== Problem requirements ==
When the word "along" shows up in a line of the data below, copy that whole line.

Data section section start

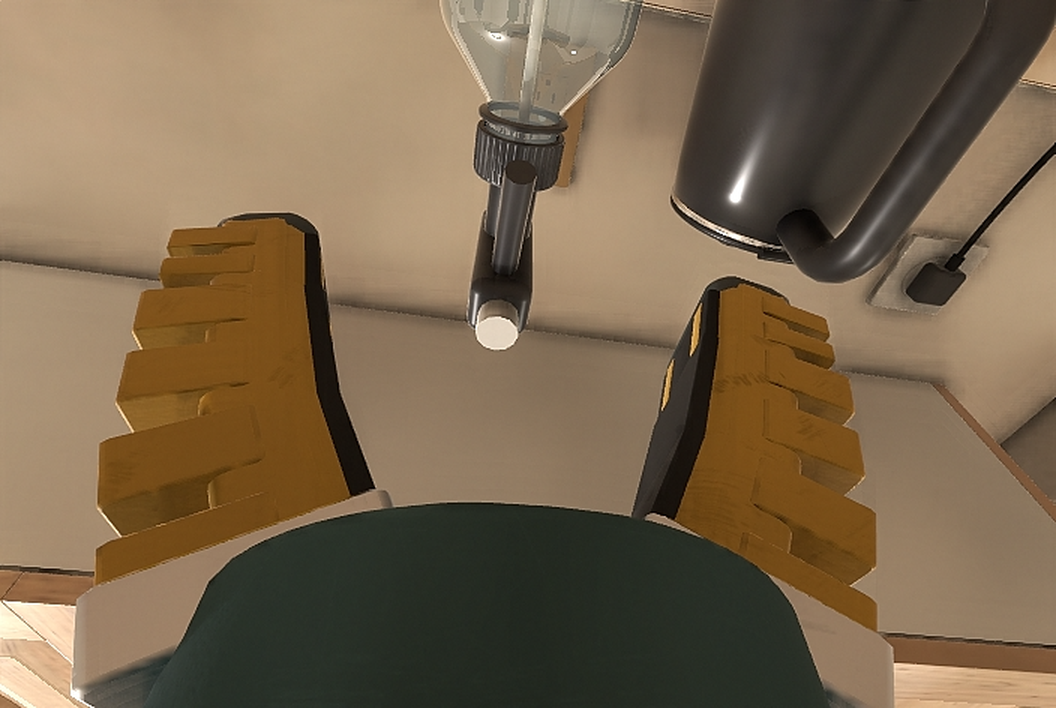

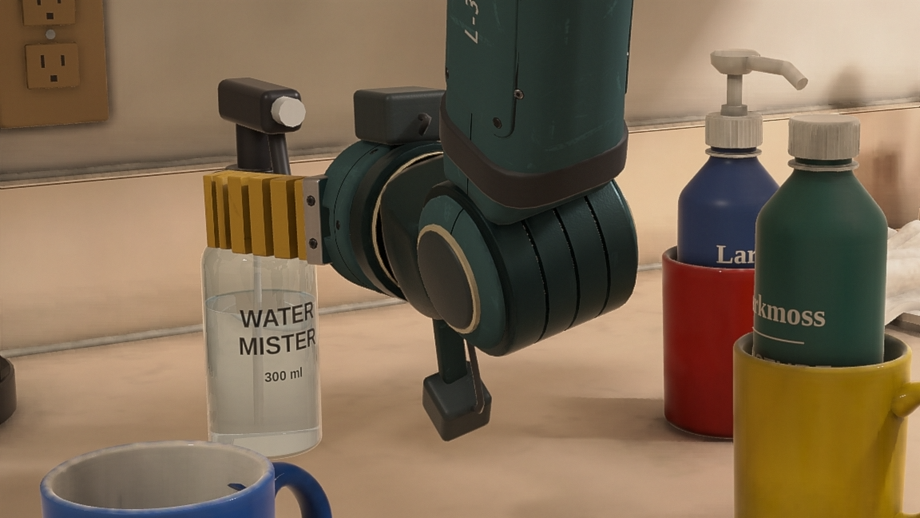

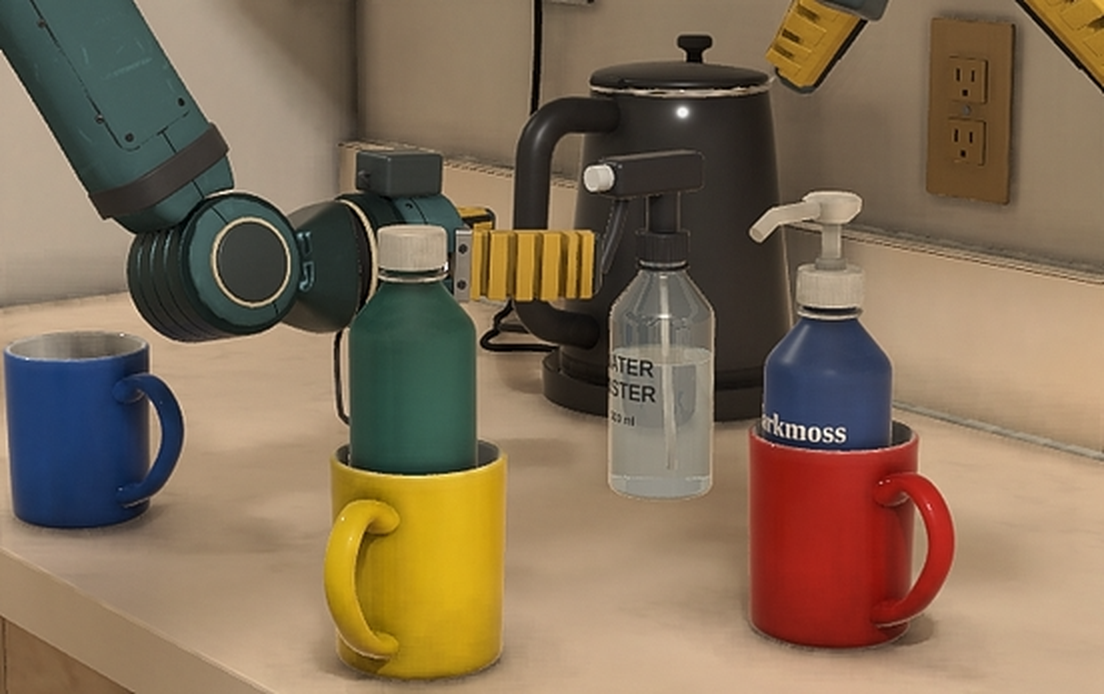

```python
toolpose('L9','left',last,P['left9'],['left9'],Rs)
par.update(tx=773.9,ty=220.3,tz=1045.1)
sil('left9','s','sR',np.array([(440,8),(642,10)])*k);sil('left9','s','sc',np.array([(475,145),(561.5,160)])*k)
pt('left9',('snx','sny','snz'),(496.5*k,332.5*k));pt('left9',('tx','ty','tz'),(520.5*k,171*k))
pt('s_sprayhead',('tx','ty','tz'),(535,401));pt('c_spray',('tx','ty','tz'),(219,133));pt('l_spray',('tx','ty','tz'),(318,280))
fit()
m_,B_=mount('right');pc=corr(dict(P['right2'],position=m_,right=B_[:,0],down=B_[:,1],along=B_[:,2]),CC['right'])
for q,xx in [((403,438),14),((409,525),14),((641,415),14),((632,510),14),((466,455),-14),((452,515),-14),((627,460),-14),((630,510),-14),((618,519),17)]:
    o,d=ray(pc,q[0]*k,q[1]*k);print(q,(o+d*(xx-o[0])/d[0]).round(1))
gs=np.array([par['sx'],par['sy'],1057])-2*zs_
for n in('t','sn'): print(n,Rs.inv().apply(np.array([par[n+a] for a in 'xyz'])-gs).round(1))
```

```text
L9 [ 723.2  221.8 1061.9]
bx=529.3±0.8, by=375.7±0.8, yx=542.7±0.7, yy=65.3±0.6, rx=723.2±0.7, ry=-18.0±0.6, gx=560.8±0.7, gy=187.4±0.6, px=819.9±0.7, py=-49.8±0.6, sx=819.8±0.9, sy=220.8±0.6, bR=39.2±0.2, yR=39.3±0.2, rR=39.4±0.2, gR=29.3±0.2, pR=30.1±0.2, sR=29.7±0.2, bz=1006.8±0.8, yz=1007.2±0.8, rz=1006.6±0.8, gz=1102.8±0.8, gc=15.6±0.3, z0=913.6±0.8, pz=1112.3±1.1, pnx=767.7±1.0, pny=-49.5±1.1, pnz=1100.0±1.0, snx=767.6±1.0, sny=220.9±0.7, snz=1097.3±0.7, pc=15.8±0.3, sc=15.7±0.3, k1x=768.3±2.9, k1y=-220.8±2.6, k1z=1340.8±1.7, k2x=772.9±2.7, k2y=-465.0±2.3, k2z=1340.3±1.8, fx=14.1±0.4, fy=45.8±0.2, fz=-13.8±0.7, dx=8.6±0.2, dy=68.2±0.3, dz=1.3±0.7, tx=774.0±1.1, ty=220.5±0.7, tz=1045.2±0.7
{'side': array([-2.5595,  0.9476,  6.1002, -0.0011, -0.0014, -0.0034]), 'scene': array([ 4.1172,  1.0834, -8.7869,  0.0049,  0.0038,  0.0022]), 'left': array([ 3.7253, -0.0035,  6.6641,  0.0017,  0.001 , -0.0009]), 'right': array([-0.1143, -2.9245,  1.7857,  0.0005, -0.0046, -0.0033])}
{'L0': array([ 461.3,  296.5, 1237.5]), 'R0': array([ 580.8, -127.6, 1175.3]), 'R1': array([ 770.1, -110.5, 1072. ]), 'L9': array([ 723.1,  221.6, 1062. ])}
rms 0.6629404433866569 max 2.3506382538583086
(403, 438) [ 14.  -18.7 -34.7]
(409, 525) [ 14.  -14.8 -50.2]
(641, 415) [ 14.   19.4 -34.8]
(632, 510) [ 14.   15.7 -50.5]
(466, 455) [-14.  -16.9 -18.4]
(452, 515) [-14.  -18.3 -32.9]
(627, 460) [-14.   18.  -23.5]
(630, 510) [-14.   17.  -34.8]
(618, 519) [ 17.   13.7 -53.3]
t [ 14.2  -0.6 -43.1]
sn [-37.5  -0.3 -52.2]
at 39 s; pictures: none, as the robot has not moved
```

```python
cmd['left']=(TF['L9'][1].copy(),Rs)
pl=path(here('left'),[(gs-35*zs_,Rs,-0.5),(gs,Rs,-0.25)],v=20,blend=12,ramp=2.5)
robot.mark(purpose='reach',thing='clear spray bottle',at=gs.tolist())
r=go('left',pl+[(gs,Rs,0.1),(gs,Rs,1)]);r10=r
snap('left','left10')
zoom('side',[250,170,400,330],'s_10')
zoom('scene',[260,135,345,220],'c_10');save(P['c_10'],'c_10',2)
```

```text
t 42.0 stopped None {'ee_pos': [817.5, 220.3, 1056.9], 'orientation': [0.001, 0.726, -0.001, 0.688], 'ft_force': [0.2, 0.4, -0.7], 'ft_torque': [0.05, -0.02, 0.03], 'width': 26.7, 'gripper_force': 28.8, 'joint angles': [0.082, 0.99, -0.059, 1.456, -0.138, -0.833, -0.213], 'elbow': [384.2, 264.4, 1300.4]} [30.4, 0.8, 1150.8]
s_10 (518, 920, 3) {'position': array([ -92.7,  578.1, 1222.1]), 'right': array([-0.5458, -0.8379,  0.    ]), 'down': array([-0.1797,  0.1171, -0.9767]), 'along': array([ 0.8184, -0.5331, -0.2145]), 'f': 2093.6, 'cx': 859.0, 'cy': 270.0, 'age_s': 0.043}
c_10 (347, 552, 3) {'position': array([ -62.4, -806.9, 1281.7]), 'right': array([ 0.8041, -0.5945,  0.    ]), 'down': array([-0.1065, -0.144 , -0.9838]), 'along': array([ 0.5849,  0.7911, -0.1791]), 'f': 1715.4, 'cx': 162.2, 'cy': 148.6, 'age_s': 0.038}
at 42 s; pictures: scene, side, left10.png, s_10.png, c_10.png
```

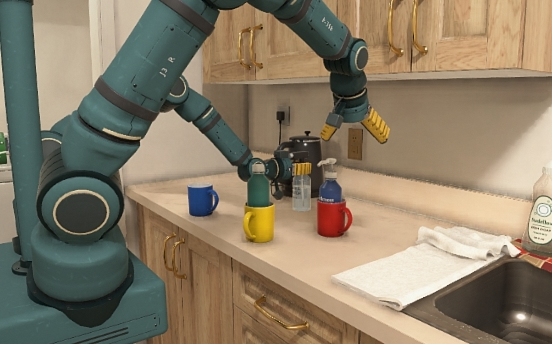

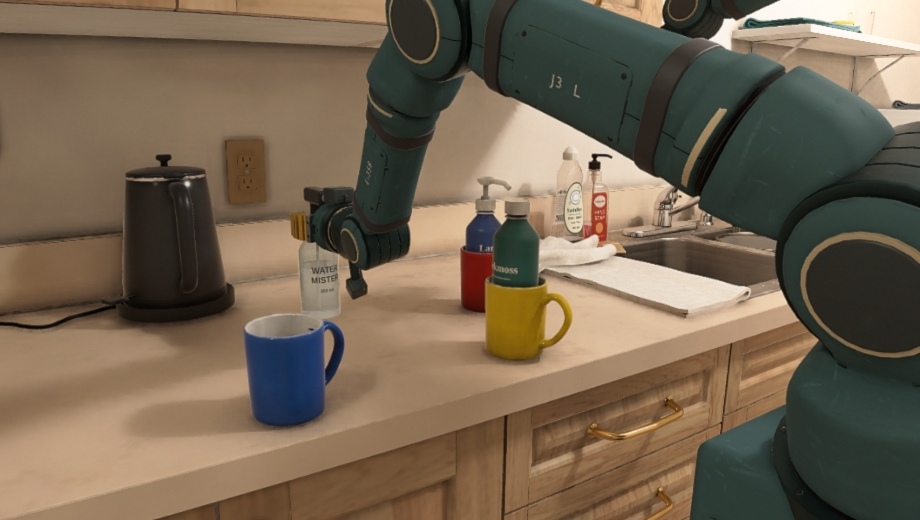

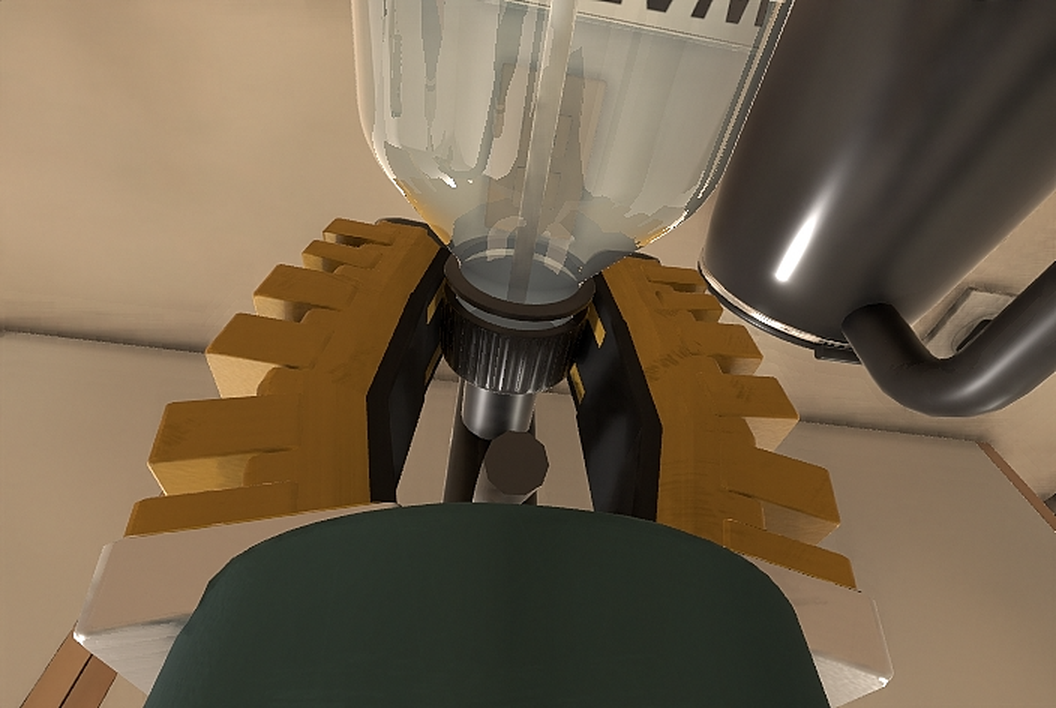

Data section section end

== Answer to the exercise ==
m_,B_=mount('right');pc=corr(dict(P['right2'],position=m_,right=B_[:,0],down=B_[:,1],along=B_[:,2]),CC['right'])
s_10 (518, 920, 3) {'position': array([ -92.7,  578.1, 1222.1]), 'right': array([-0.5458, -0.8379,  0.    ]), 'down': array([-0.1797,  0.1171, -0.9767]), 'along': array([ 0.8184, -0.5331, -0.2145]), 'f': 2093.6, 'cx': 859.0, 'cy': 270.0, 'age_s': 0.043}
c_10 (347, 552, 3) {'position': array([ -62.4, -806.9, 1281.7]), 'right': array([ 0.8041, -0.5945,  0.    ]), 'down': array([-0.1065, -0.144 , -0.9838]), 'along': array([ 0.5849,  0.7911, -0.1791]), 'f': 1715.4, 'cx': 162.2, 'cy': 148.6, 'age_s': 0.038}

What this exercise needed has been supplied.